Russell Baker 1925-2019

Russell Baker, one of America’s leading journalists in the last half of the 20th Century, has died at the age of 93. He was best known as a reporter and columnist for the New York Times. But he got his start in journalism on the Baltimore Sun as a police reporter beginning the late 1940s. In what may have been his first assignment as a reporter on non-criminal matters, he was sent to interview Evelyn Waugh during Waugh’s stop in Baltimore on his 1949 tour where he lectured at Loyola College of Maryland. Baker wrote about this experience in his 1989 memoir The Good Times.

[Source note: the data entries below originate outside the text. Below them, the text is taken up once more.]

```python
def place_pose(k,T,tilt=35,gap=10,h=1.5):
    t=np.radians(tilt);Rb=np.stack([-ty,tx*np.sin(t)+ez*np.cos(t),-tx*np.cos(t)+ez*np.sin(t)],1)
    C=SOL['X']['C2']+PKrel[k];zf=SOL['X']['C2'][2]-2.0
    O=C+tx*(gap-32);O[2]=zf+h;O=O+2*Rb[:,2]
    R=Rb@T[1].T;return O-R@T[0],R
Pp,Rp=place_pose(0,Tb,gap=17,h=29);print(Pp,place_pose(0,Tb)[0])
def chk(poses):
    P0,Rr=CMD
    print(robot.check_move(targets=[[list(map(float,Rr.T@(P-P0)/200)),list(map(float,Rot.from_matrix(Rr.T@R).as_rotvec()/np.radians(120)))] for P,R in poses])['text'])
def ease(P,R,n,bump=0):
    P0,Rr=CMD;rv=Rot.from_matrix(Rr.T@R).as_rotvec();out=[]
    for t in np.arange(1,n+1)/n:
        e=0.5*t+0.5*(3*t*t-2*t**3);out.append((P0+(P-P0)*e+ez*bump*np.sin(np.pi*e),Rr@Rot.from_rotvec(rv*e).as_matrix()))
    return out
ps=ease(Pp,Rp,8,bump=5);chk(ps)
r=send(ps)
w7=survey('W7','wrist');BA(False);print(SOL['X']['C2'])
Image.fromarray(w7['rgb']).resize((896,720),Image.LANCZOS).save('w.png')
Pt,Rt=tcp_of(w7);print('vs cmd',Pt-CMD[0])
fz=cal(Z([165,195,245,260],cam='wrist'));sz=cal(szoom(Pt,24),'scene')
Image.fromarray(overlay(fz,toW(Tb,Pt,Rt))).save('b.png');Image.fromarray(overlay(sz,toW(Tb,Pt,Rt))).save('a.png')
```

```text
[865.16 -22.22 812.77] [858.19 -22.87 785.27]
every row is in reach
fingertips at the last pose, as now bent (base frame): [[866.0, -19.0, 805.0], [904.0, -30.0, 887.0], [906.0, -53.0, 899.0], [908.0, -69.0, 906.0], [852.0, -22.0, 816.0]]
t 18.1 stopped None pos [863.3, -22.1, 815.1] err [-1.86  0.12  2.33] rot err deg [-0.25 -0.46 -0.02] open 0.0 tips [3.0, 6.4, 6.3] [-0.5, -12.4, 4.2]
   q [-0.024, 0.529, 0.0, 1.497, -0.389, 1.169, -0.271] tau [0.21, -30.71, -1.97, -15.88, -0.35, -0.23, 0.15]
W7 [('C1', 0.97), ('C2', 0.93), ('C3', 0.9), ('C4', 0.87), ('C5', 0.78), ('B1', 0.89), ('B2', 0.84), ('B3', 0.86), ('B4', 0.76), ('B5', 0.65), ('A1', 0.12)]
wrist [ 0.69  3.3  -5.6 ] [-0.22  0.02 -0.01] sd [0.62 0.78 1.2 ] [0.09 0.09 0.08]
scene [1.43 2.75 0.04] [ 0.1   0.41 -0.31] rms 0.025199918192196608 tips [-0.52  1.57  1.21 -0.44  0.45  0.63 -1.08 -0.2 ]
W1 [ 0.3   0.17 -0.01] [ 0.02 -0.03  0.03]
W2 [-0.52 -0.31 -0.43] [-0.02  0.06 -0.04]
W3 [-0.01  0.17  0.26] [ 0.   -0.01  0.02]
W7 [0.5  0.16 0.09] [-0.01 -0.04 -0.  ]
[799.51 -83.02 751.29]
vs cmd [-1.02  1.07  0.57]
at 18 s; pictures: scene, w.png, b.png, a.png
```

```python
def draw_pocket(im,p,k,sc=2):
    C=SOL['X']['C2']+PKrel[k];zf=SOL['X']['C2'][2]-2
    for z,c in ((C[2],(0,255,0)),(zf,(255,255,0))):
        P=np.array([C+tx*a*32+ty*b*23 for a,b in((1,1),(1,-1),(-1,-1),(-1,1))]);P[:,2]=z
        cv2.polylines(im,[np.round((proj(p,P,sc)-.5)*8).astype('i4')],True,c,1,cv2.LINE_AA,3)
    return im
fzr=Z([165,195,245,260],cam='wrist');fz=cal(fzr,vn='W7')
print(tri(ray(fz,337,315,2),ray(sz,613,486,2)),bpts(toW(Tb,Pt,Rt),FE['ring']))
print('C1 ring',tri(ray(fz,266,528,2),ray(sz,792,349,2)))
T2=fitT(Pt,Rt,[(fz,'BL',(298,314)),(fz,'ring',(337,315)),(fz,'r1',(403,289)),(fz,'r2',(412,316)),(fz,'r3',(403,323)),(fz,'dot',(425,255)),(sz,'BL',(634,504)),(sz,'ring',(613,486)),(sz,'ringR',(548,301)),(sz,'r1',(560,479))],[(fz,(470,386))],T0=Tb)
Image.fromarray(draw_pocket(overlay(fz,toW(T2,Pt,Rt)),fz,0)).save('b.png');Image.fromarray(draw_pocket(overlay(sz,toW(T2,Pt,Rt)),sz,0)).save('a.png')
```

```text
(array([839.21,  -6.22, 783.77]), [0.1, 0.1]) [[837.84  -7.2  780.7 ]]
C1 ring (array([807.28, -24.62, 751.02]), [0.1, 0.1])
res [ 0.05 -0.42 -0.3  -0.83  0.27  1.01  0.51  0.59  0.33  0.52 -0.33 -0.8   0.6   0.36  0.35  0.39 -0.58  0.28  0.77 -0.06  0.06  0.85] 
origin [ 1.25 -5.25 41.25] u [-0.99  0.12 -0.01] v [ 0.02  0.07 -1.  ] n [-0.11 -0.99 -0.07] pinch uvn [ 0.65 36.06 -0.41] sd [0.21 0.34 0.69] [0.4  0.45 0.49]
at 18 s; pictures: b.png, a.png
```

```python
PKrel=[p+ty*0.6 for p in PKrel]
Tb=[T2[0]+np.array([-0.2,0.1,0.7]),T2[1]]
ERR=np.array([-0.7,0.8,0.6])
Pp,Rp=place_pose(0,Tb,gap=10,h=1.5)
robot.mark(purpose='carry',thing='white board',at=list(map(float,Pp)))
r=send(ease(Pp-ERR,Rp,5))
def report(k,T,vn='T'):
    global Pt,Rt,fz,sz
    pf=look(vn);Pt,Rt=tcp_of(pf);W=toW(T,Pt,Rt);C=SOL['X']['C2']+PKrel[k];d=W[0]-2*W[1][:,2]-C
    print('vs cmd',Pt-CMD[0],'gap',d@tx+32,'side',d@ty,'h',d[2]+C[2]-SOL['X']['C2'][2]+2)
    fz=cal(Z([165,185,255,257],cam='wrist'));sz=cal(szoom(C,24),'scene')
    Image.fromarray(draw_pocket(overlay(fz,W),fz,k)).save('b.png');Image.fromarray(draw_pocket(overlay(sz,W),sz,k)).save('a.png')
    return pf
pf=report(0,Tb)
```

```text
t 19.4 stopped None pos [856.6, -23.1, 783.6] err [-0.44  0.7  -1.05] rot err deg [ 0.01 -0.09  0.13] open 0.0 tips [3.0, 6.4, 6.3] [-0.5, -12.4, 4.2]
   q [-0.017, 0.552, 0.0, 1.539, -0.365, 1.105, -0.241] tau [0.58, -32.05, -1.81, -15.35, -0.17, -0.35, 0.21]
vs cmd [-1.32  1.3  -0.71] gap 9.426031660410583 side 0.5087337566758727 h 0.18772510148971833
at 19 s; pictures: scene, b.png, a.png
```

Waugh was interviewed by both the morning and evening Sun papers, which had separate editorial and news staffs in the 1940s. The interviews were conducted in the the house of Charles Reeves, a local lawyer and benefactor of Loyola College, who hosted Waugh and his wife on their Baltimore visit. The Baltimore Sun (the morning paper) was represented by Baker, who grew up in blue-collar south Baltimore. As explained in his memoir, Baker had been assigned on short notice with no opportunity to research Waugh’s background. He had never read anything by Waugh, and the assignment was not explained to him. He had no time to change clothes to suit the refined tastes of north Baltimore. When he arrived, the reporter for the rival Evening Sun was already there.

Baker noticed that Waugh was dressed in the tweedy north Baltimore style, only more so–as though in parody. He also 

looked like an extremely disagreeable man. The wide pink face did not quite scowl at me, but it was a face from which the smile seemed to have faded years ago. He had the eyes of an angry bird. As I introduced myself, I thought I saw pure hostility in those eyes, but this may have been my fevered imagination at work. Hostile or not, this was clearly a man not likely to be charmed by bumbling damn-fool questions from boy reporters. (The Good Times) 

Baker was further spooked by the Evening Sun reporter, James Bready, a brilliant and experienced feature writer. 

Searching his brain, Baker came up with one fact about Waugh—his conversion to Roman Catholicism. The interview took place just after reports that the Communist government of Hungary had imprisoned Cardinal Josef Mindszenty. In desperation, Baker asked Waugh how he felt about the Cardinal’s imprisonment. Although a how-do-you-feel question was, according to Baker, the sure sign of an amateur in the news business, it worked well on Waugh, who became animated and spoke his mind about what he considered an outrageous action.

Waugh’s reaction became the basis of Baker’s report of the interview in the Sun:

“I can say nothing but what the whole world says. It is pure martyrdom in an age of martyrs. Cardinal Spellman summed the whole thing up quite admirably, I think, in his sermon  Sunday. It shows quite clearly how low the prestige of the West has fallen.”

Mr Waugh, a short boyish-looking man with intense, inquiring eyes and a decisive way of speaking, went on to talk of the so-called “religious revival” in modern letters. “I see no reason to account for it,” he said. “Man is a religious animal. It is abnormal for him not to be religious.”

Baker also included some of Waugh’s responses to questions that may have been asked by Bready, who knew about Waugh’s recent trip to Hollywood. According to Waugh, Aldous Huxley was surrounded by a “bunch of loonies” involved in what they called mysticism: “Huxley is not an irreligious man. He’s just lost in a hopeless fog…. Mysticism implies contact with the supernatural and is a part of Christianity.” When asked about themes of The Loved One (which Bready had obviously read), Waugh responded: “Forest Lawn is the best ordered part of the cinema world. There, all the bodies are properly sorted and placed.” As to whether he would return to Hollywood, Waugh responded: “I’ve seen Hollywood. There’s no point in going back.”

The article concluded:

Asked whether his reputation as a writer of satire makes people expect to find him bitter, Mr Waugh replied, “I don’t know what they expect; but they’re certainly disappointed if they do.” Mr Waugh was right. He creates the impression of being a sober man of faith rather than a cynic.

Baker had his story printed, with no byline, on page 18: “Waugh, Novelist, Calls Trial of Cardinal ‘Martyrdom’” (Baltimore Sun, 8 Feb. 1949). The story is accompanied by a photo which looks as if it were taken for the occasion.

The foregoing account of Russell Baker’s interview of Evelyn Waugh appeared in slightly different form in “’Something Entirely Unique’: Evelyn Waugh’s 1948-49 Tours of North America, Part 3, Baltimore”,  by John McGinty and Jeffrey Manley. Evelyn Waugh Studies, No. 44.2, Autumn 2013.